Three of the added vulnerabilities were found in the Veritas Backup Exec Agent software and were used by threat actors to deploy ransomware, another one was exploited as zero-day as part of an exploit chain that targeted Samsung’s web browser, and the fifth one was used to escalate privileges on Windows machines.

Three Vulnerabilities Exploited by BlackCat Ransomware

Only one of the five vulnerabilities that CISA added to the list of Known Exploited Vulnerabilities (KEV) today was classified as significant, a flaw in Veritas’ data protection software that permits remote access and command execution with elevated privileges and is tracked as CVE-2021-27877.

Security researchers found that the aforementioned vulnerability was used by an ALPHV/BlackCat ransomware operations affiliate to gain initial access to a target network.

The attack also made use of the other two vulnerabilities affecting Veritas Backup Exec (CVE-2021-27876, CVE-2021-27878), allowing the attacker to access arbitrary files and run arbitrary commands on the system.

Veritas patched all three vulnerabilities all the way back in March 2021. Currently, thousands of Backup Exec instances are reachable over the public web.

Zero-Day Vulnerability Found Affecting Samsung’s Web Browser

A zero-day vulnerability leveraged against Samsung’s web browser was also added to the KEV catalog. The flaw is being tracked as CVE-2023-26083 and affects the Mali GPU driver from Arm.
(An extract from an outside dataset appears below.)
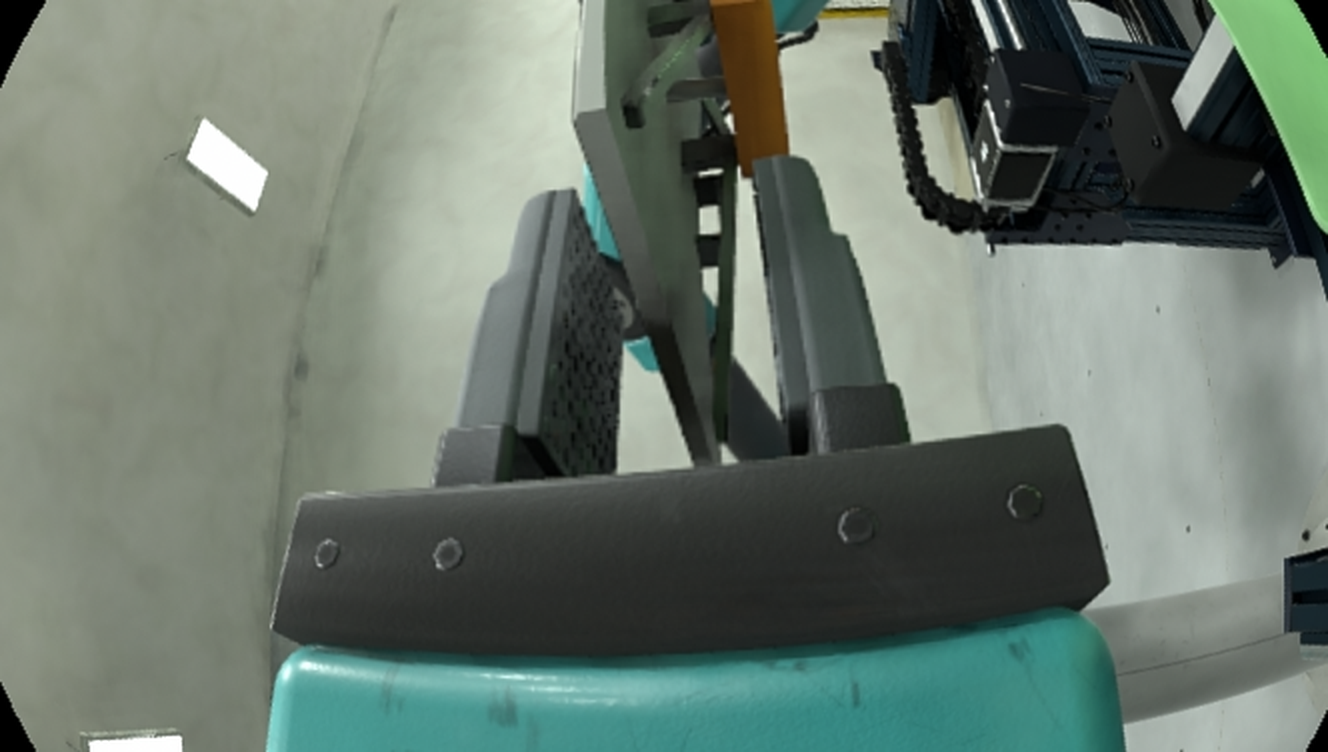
The security flaw is an information leak that permits the exposure of critical kernel metadata and was a component of an exploit chain that delivered commercial spyware in a campaign that Google’s Threat Analysis Group (TAG) first identified in December 2022.
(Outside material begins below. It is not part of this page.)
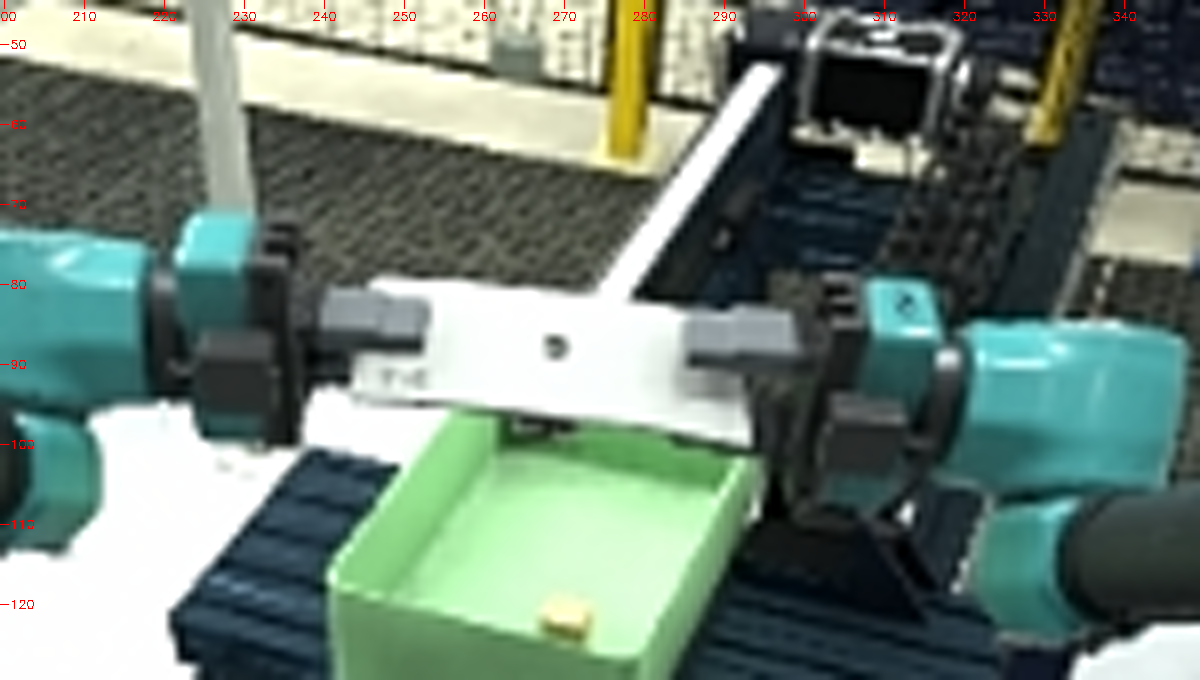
The other vulnerabilities used in the exploit chain, some of which were zero-days at the time of the assault, were cataloged by CISA in a prior KEV update at the end of March.

The fifth and final vulnerability recently highlighted by CISA is CVE-2019-1388, a flaw impacting the Microsoft Windows Certificate Dialog, known to be used in attacks impacting run processes with elevated privileges on a previously compromised machine.
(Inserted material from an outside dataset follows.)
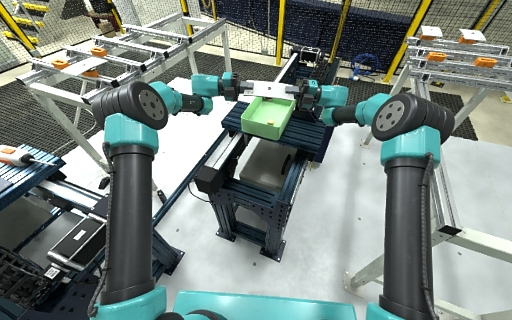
CISA gave federal agencies in the U.S. time until April 28th to check if their systems are impacted by the newly added vulnerabilities, and to apply the required updates.

Federal Civilian Executive Branch Agencies (FCEB) agencies must verify and update their networks for all flaws listed in the KEV catalog, which presently contains 911 items, as part of the binding operational directive (BOD 22-01), which takes effect in November 2021.

Even though KEV is primarily intended for federal organizations, it is strongly advised that commercial businesses worldwide tackle the vulnerabilities in the catalog with priority.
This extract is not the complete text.